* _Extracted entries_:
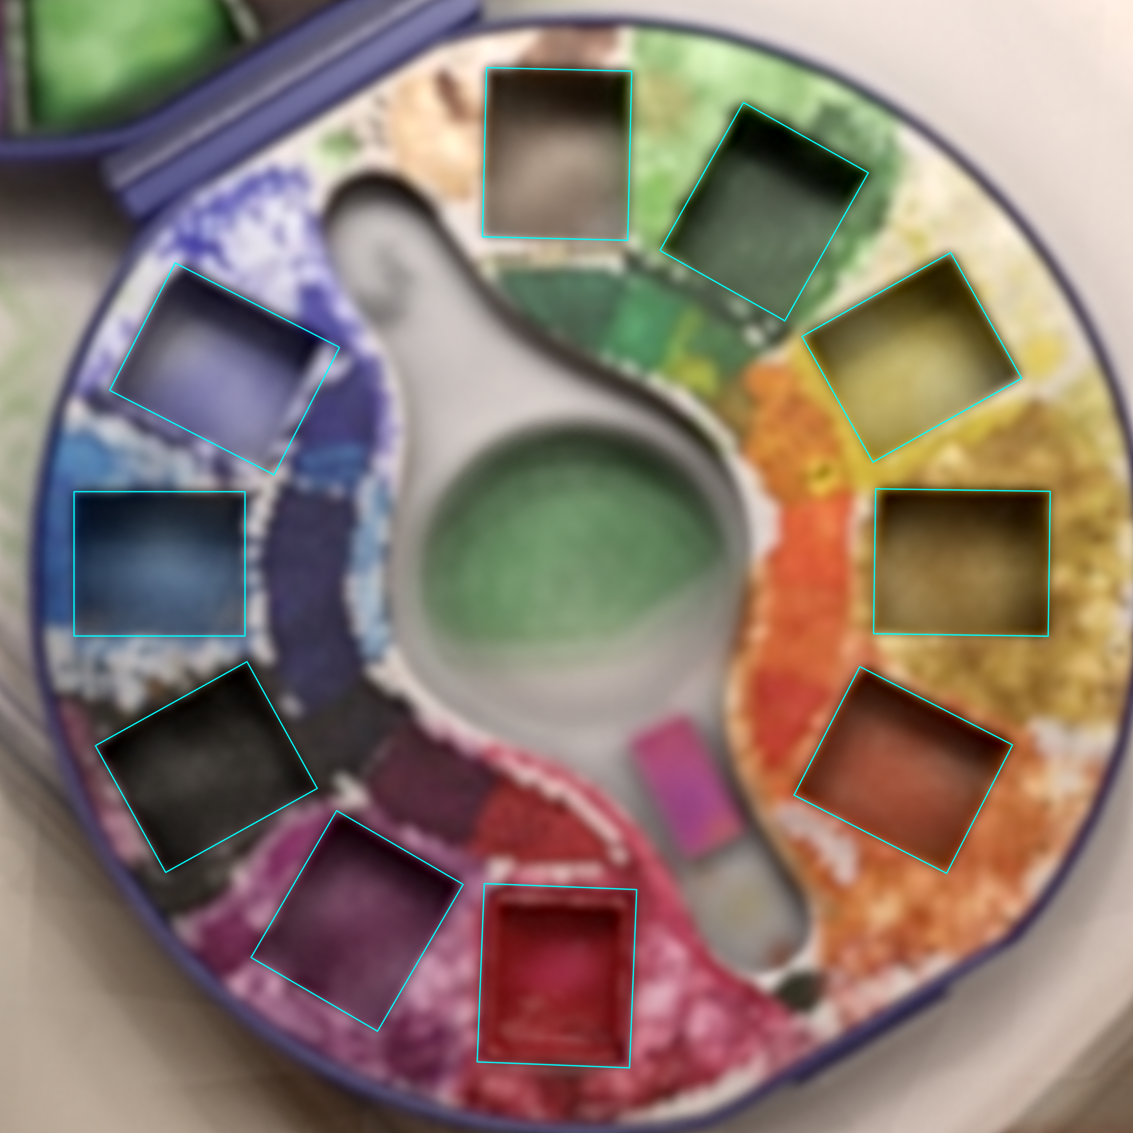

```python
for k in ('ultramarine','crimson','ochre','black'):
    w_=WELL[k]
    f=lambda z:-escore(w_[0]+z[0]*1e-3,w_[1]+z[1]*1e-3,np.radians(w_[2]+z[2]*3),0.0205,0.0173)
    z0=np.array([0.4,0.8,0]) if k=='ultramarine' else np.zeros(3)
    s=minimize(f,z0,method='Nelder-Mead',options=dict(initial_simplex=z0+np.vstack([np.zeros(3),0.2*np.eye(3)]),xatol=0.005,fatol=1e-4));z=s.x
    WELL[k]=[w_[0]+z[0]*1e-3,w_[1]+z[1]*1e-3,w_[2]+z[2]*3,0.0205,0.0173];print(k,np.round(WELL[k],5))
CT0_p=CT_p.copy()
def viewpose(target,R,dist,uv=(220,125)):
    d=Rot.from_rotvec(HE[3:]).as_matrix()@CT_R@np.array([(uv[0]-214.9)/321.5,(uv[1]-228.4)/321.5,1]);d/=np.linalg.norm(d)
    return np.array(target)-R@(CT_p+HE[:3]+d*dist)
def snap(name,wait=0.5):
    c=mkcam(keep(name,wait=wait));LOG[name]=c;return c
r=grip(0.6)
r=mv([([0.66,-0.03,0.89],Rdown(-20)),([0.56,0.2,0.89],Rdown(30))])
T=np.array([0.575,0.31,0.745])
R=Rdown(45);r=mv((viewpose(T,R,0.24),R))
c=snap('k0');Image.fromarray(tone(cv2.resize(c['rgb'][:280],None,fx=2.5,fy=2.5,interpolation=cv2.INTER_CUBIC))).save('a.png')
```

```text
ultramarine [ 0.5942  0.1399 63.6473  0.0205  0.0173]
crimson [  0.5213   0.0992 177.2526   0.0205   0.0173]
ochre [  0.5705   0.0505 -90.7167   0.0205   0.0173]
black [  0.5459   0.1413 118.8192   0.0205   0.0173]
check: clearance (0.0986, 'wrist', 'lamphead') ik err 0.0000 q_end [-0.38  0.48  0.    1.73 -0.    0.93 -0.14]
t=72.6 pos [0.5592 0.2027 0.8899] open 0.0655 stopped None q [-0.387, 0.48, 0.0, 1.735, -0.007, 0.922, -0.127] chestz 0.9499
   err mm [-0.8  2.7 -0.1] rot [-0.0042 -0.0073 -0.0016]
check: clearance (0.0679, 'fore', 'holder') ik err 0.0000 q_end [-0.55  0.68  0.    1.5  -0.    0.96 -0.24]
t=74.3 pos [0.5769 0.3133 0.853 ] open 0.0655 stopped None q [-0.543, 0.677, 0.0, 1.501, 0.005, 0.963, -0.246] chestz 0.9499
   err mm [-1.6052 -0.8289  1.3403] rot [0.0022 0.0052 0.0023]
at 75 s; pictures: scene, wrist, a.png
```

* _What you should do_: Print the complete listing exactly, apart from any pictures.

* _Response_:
```python
for k in ('ultramarine','crimson','ochre','black'):
    w_=WELL[k]
    f=lambda z:-escore(w_[0]+z[0]*1e-3,w_[1]+z[1]*1e-3,np.radians(w_[2]+z[2]*3),0.0205,0.0173)
    z0=np.array([0.4,0.8,0]) if k=='ultramarine' else np.zeros(3)
    s=minimize(f,z0,method='Nelder-Mead',options=dict(initial_simplex=z0+np.vstack([np.zeros(3),0.2*np.eye(3)]),xatol=0.005,fatol=1e-4));z=s.x
    WELL[k]=[w_[0]+z[0]*1e-3,w_[1]+z[1]*1e-3,w_[2]+z[2]*3,0.0205,0.0173];print(k,np.round(WELL[k],5))
CT0_p=CT_p.copy()
def viewpose(target,R,dist,uv=(220,125)):
    d=Rot.from_rotvec(HE[3:]).as_matrix()@CT_R@np.array([(uv[0]-214.9)/321.5,(uv[1]-228.4)/321.5,1]);d/=np.linalg.norm(d)
    return np.array(target)-R@(CT_p+HE[:3]+d*dist)
def snap(name,wait=0.5):
    c=mkcam(keep(name,wait=wait));LOG[name]=c;return c
r=grip(0.6)
r=mv([([0.66,-0.03,0.89],Rdown(-20)),([0.56,0.2,0.89],Rdown(30))])
T=np.array([0.575,0.31,0.745])
R=Rdown(45);r=mv((viewpose(T,R,0.24),R))
c=snap('k0');Image.fromarray(tone(cv2.resize(c['rgb'][:280],None,fx=2.5,fy=2.5,interpolation=cv2.INTER_CUBIC))).save('a.png')
```

```text
ultramarine [ 0.5942  0.1399 63.6473  0.0205  0.0173]
crimson [  0.5213   0.0992 177.2526   0.0205   0.0173]
ochre [  0.5705   0.0505 -90.7167   0.0205   0.0173]
black [  0.5459   0.1413 118.8192   0.0205   0.0173]
check: clearance (0.0986, 'wrist', 'lamphead') ik err 0.0000 q_end [-0.38  0.48  0.    1.73 -0.    0.93 -0.14]
t=72.6 pos [0.5592 0.2027 0.8899] open 0.0655 stopped None q [-0.387, 0.48, 0.0, 1.735, -0.007, 0.922, -0.127] chestz 0.9499
   err mm [-0.8  2.7 -0.1] rot [-0.0042 -0.0073 -0.0016]
check: clearance (0.0679, 'fore', 'holder') ik err 0.0000 q_end [-0.55  0.68  0.    1.5  -0.    0.96 -0.24]
t=74.3 pos [0.5769 0.3133 0.853 ] open 0.0655 stopped None q [-0.543, 0.677, 0.0, 1.501, 0.005, 0.963, -0.246] chestz 0.9499
   err mm [-1.6052 -0.8289  1.3403] rot [0.0022 0.0052 0.0023]
at 75 s; pictures: scene, wrist, a.png
```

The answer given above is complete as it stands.